Tuesday, March 3, 2020

The Snow by Caroline B. Cooney



Growing up, the Losing Christina series were probably among my favorite installments of the Point Horror series from Scholastic. I'm so old that when I read them, they hadn't yet been rebranded into Losing Christina, just as the vampire trilogy hadn't yet been renamed Vampire's Promise. I loved Christina-- she was a strong, dreamy, romantic heroine who grew up on an island and had to rise up against the terrifying adults who psychologically tortured young girls like her, getting rich, sadistic pleasure from breaking them until they either died... or went insane.

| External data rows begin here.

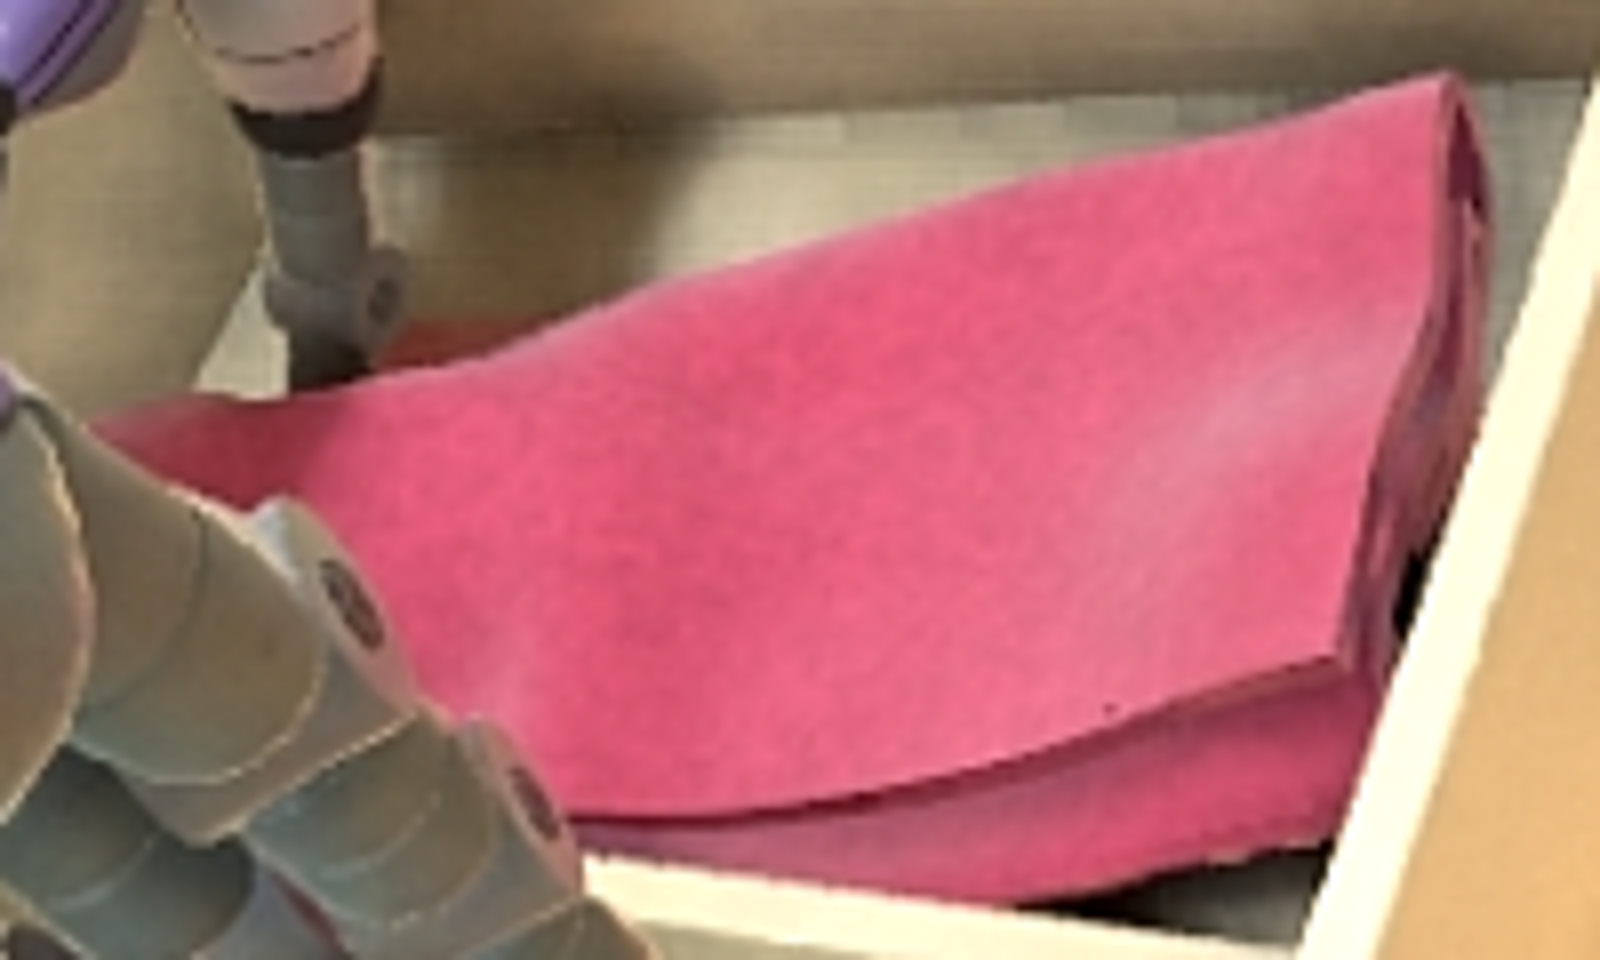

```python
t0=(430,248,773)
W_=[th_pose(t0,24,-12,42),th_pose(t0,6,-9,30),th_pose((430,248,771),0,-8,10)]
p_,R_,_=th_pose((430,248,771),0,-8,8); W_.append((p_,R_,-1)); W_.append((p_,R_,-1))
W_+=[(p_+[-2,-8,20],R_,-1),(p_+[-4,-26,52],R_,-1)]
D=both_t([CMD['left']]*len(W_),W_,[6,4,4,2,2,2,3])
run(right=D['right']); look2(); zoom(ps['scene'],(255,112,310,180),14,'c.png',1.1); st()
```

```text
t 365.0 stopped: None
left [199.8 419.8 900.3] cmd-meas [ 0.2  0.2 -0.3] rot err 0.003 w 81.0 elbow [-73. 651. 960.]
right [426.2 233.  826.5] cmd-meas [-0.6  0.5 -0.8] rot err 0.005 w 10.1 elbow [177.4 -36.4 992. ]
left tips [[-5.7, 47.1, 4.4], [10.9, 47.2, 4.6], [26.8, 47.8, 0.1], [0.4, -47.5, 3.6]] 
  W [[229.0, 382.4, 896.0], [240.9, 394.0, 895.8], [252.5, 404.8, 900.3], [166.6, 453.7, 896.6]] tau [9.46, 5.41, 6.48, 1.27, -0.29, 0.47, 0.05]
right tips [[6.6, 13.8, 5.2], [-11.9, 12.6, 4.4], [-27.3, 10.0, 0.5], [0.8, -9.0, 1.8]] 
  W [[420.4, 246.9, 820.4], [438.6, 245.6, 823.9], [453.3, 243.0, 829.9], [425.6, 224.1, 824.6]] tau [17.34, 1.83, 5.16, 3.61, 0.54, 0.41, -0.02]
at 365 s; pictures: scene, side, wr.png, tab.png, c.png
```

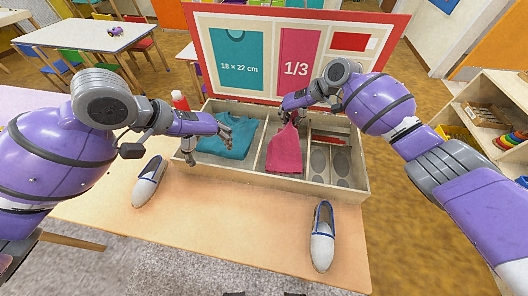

The premise of these books is incredibly dark and even rereading them as an adult gives me chills. They were even more terrifying as a child, because I couldn't understand why none of the other adults or children would listen to Christina about what was going on. As an adult, I do understand-- it's hard to believe that people are capable of doing terrible things; especially if you might have helped to facilitate those terrible things by supporting and even relating to the people who did them. It's easier to brand the truth as a falsehood when cognitive dissonance challenges your worldview.

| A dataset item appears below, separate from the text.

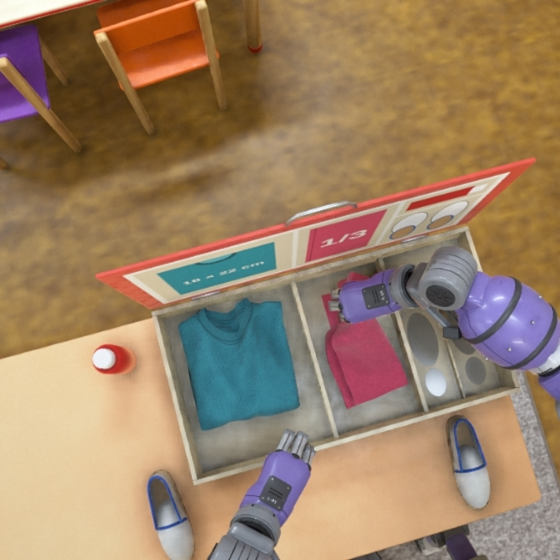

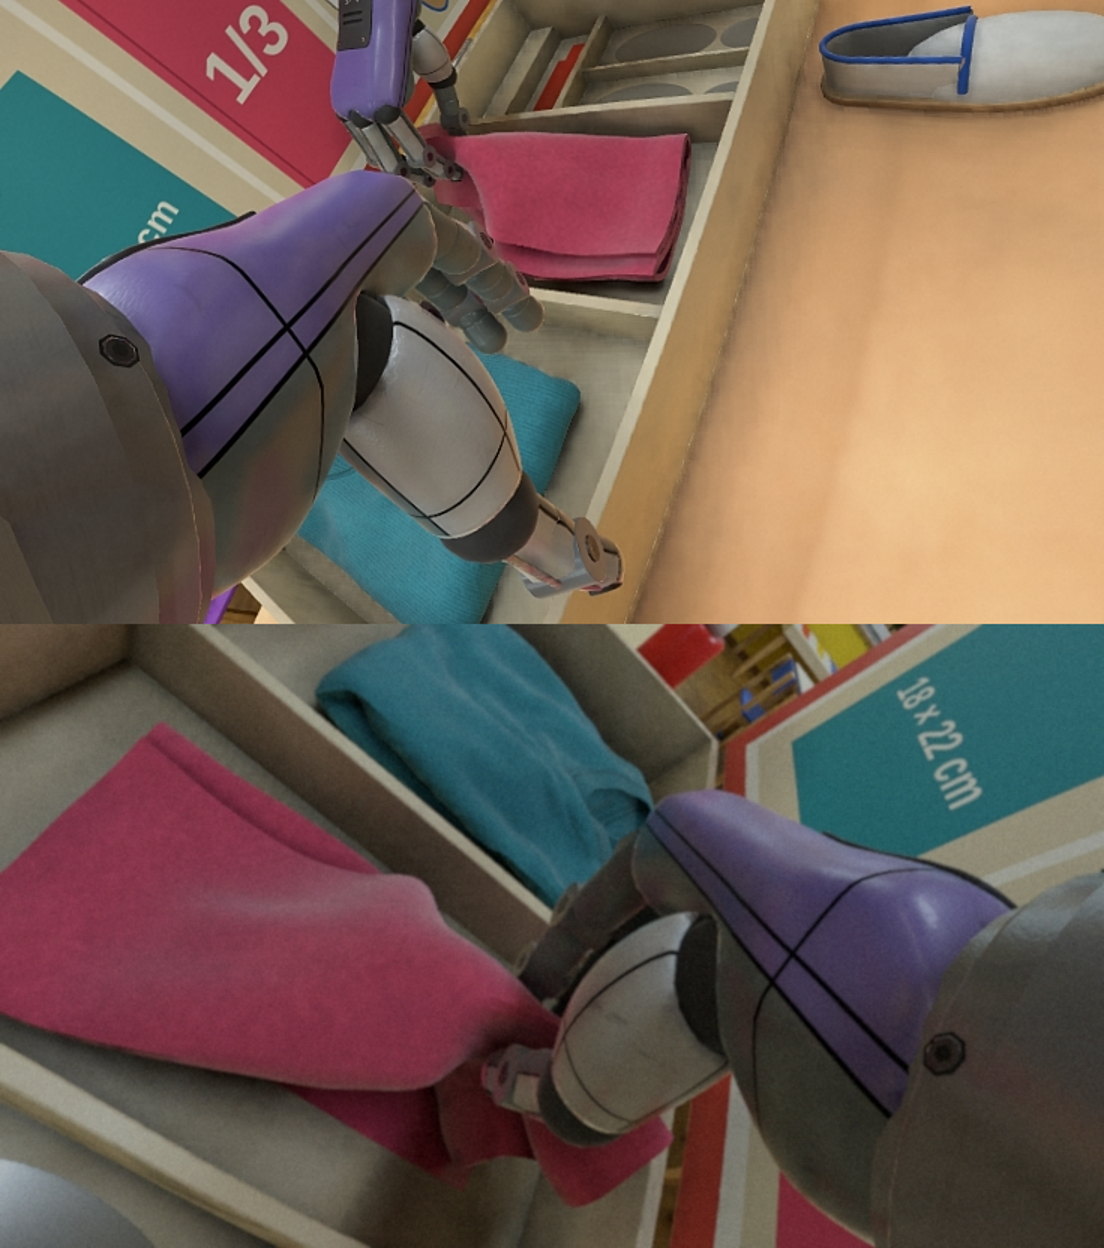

Poor Christina finds this out the hard way in THE FOG, when the Shevvingtons make it their business to destroy the beautiful but fragile seventeen-year-old Anya. In THE SNOW, the Shevvingtons turn their attention to the needy and immature Dolly, Christina's best friend from the island. Dolly loves the Shevvingtons and thinks they are wonderful. No matter what Christina tells her, she won't hear anything bad about them. Even when they put her in unsafe positions or make her feel bad about herself, she truly believes that they mean well for her because they are adults.

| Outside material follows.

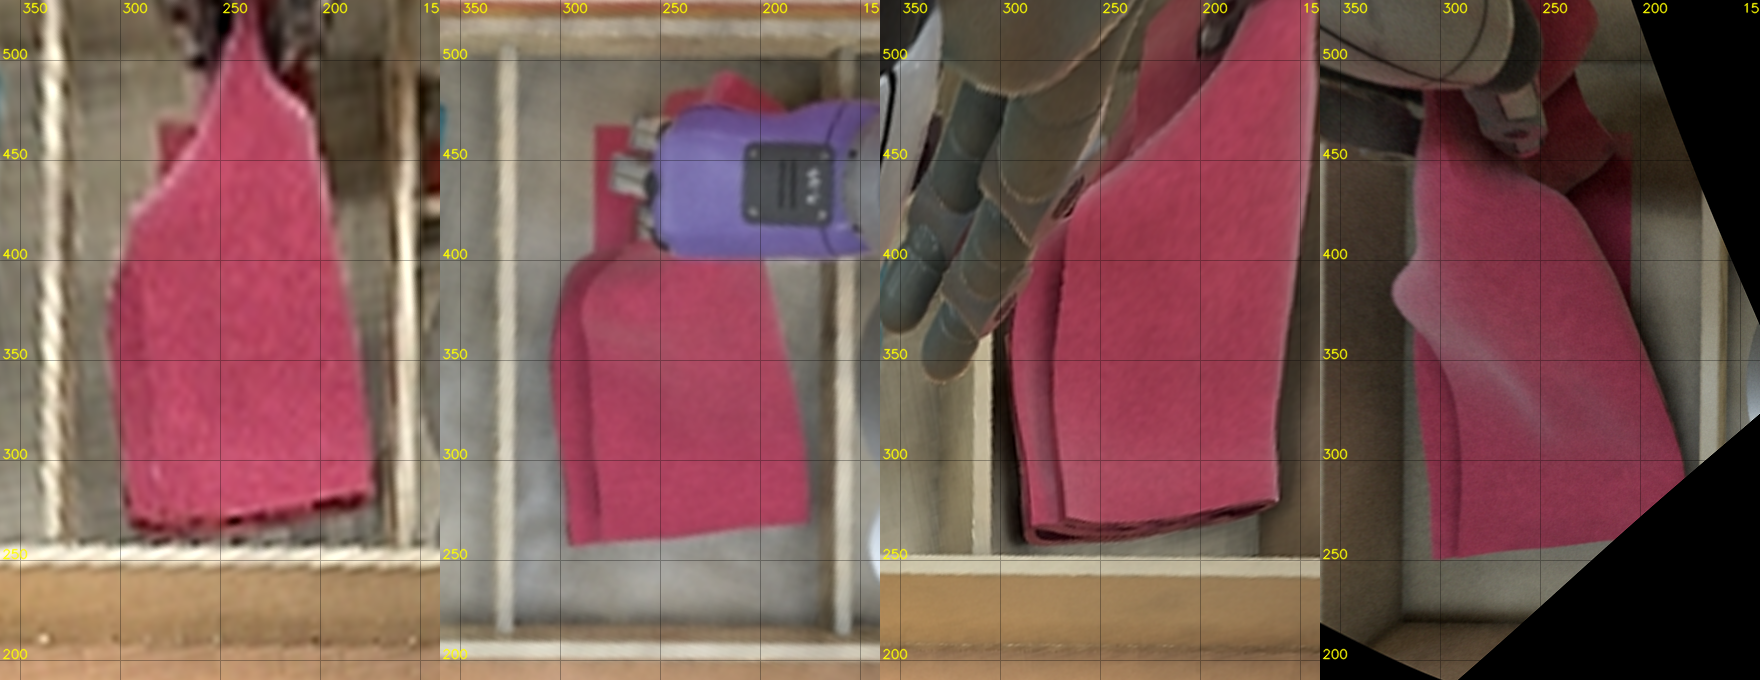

I've joked in other reviews that this should be called the Gaslighting Christina series because it truly is a series that builds on how the people around you can bully, lie, and manipulate you into thinking that you're the one in the wrong when you're not. As evil as the Shevvingtons are, it's far more terrifying how the other adults in the story listen to them, and how successfully they've groomed the children in the school to carry out their work and act as their minions.

Part of the reason I loved this series so much is because I was bullied when I was Christina's age, and I found it really inspiring to see a girl rise above all that hate and toxicity like granite, even when she felt like she was about to lose all hope. Christina is such a strong heroine, and her flaming personality is a bright candle in all this Gothic gloom. These books seriously need to be rebranded with better covers because they hold up so well. I'd love to see them made into a mini-series the way FLOWERS IN THE ATTIC was. It's such a good, terrifying story and the writing is so lyrical and chilling.

I would honestly recommend this trilogy to anyone. If you have Kindle Unlimited, you can read it for free!